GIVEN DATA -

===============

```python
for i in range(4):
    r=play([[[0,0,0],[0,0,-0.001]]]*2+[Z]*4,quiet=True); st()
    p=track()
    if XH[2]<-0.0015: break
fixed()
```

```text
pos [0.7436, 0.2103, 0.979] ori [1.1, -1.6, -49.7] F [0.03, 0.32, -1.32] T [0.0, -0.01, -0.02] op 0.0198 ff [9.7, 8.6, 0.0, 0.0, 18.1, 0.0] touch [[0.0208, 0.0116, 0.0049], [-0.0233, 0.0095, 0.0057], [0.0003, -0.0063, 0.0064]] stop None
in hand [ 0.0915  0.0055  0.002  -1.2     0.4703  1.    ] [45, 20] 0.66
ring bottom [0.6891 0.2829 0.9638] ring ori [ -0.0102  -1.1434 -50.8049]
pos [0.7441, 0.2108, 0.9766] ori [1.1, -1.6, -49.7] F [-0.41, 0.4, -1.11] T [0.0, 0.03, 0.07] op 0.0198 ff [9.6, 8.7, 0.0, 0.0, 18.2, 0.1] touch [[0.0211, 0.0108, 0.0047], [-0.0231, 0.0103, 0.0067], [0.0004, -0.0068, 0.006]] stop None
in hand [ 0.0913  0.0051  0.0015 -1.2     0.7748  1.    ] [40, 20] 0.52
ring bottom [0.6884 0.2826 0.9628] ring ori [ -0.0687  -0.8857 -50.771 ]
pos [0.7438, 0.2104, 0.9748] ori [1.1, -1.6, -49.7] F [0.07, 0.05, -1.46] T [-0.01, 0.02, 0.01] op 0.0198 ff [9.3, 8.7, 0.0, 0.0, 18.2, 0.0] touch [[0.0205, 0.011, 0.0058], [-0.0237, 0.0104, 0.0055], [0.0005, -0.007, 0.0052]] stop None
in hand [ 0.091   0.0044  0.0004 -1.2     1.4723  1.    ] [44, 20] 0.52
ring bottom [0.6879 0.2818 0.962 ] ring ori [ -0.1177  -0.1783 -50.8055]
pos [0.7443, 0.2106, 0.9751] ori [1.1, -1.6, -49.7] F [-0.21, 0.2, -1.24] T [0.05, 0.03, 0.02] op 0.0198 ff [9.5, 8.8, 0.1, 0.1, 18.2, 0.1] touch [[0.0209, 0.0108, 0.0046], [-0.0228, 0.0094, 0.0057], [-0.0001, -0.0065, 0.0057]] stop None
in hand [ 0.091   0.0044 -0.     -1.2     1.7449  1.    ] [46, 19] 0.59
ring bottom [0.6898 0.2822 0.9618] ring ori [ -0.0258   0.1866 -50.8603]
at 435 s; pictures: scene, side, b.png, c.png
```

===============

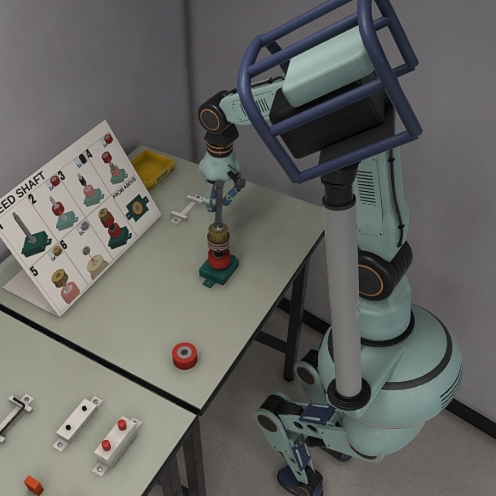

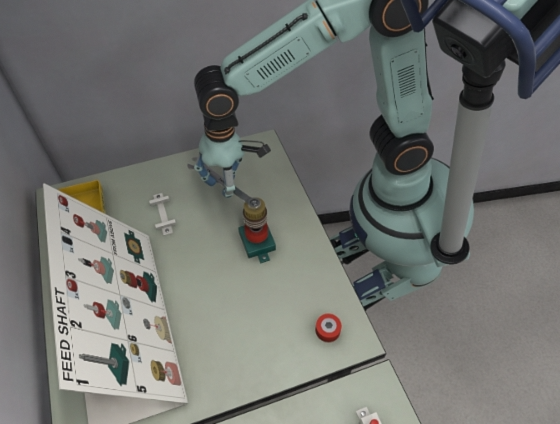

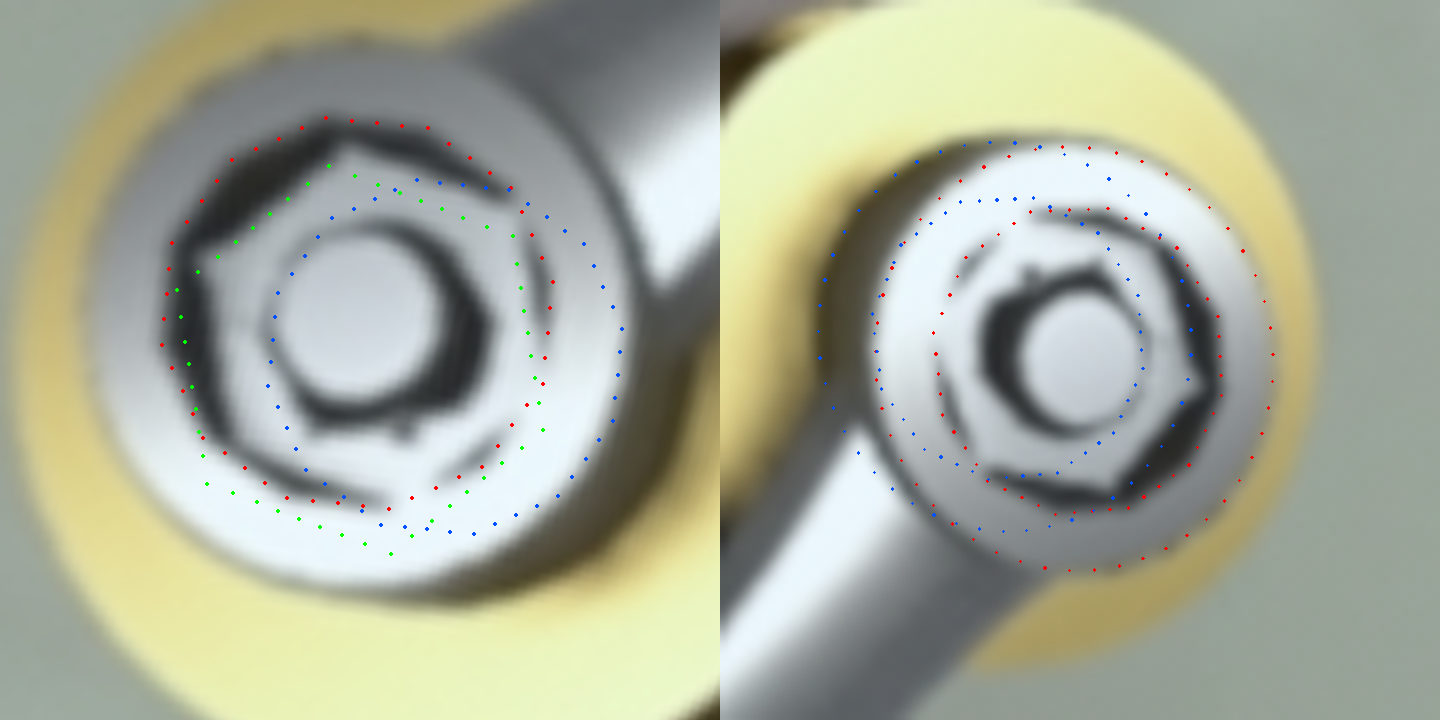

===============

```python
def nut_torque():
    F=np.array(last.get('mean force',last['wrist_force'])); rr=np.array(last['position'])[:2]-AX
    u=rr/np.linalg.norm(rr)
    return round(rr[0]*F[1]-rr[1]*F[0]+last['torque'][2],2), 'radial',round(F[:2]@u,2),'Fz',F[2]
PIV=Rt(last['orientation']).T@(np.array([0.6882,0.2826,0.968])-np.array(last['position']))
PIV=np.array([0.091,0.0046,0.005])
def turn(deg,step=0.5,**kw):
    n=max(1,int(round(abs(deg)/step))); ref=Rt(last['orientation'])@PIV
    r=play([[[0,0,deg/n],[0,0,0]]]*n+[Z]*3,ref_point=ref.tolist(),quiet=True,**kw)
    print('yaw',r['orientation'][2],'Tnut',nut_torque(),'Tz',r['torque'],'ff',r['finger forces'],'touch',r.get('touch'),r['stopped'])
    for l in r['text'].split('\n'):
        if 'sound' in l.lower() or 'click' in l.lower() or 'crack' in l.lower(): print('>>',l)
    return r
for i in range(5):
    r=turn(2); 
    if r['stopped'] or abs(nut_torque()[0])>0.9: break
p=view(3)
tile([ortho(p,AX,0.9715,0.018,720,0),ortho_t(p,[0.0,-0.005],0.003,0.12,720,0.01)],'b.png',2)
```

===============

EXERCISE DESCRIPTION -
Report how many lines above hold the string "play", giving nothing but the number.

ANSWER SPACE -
2